Subjects who provide written informed consent to participate voluntarily in the clinical study will be screened. Eligible subjects will be sequentially enrolled into the above five sequential cohorts and randomized to receive PL-18 (cohort 1: n=8; cohort 2/3/4/5: n=6) or matching placebo (n=2). Subjects will be observed for 3 days after a single dose and receive PL-18 or placebo, once daily, for 6 consecutive days, if no grade ≥2 drug-related adverse events (AEs) occur. During the study, PK sample collection, physical examination, vital signs, laboratory tests, electrocardiography (ECG) and tolerance evaluation will be performed based on the protocol schedule.

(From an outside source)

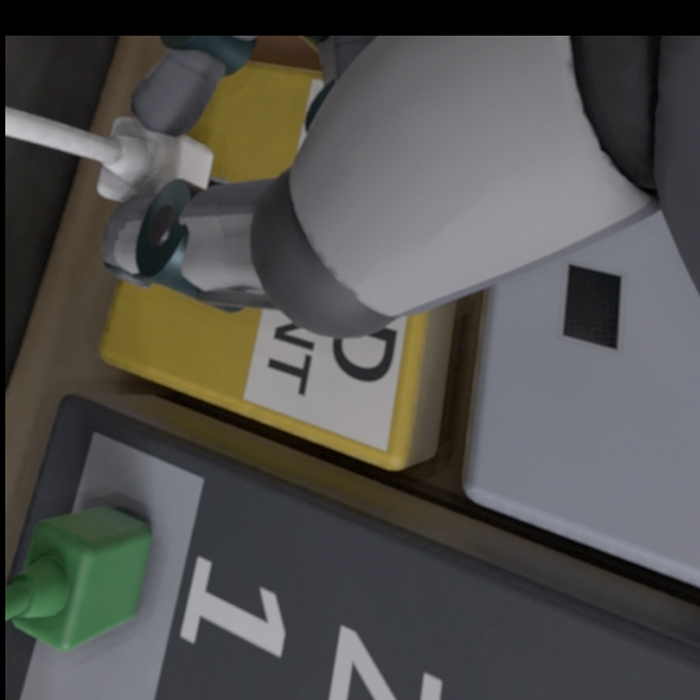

To ensure the safety of the subjects, two sentinel subjects will be enrolled first in each cohort; one subject will be randomized to receive PL-18, and the other subject randomized to receive placebo. The safety data of the two sentinel subjects from initiation of single dosing to the last drug administration of multiple dosing on D11 will be reviewed by the investigator and sponsor before the subsequent subjects in that dose cohort are enrolled. Subsequent subjects could be simultaneously enrolled, with one randomized to receive placebo and others randomized to receive PL-18.

• Study Type: Interventional
• Enrollment (Estimated): 50
• Phase: Phase 1

Contacts and Locations

• Study Contact: Name: Kristi McLendon, Dr; Phone Number: 37072720; Email: K.mclendon@nucleusnetwork.com.au

Study Locations

• Australia
  • Queensland
    • Brisbane, Queensland, Australia, 4006
      • Recruiting
      • Q-Pharm Pty. Ltd
      • Contact: Kristi McLendon, Dr; Phone Number: 37072720; Email: K.mclendon@nucleusnetwork.com.au

Participation Criteria

Eligibility Criteria

• Ages Eligible for Study: 18 years to 55 years (Adult)
• Accepts Healthy Volunteers: Yes

Description

Inclusion Criteria:

• A subject will be eligible for inclusion in this study only if all of the following criteria are met:

  1. Voluntarily signed written informed consent;
  2. Ability to comprehend the purpose of the study; ability to co-operate with the investigator and comply with all study requirements;
  3. Adult females aged between 18 and 55 years (inclusive);
  4. Body weight between 50 and 100 kg (inclusive) and body mass index (BMI) within 18~32 kg/m2 (inclusive).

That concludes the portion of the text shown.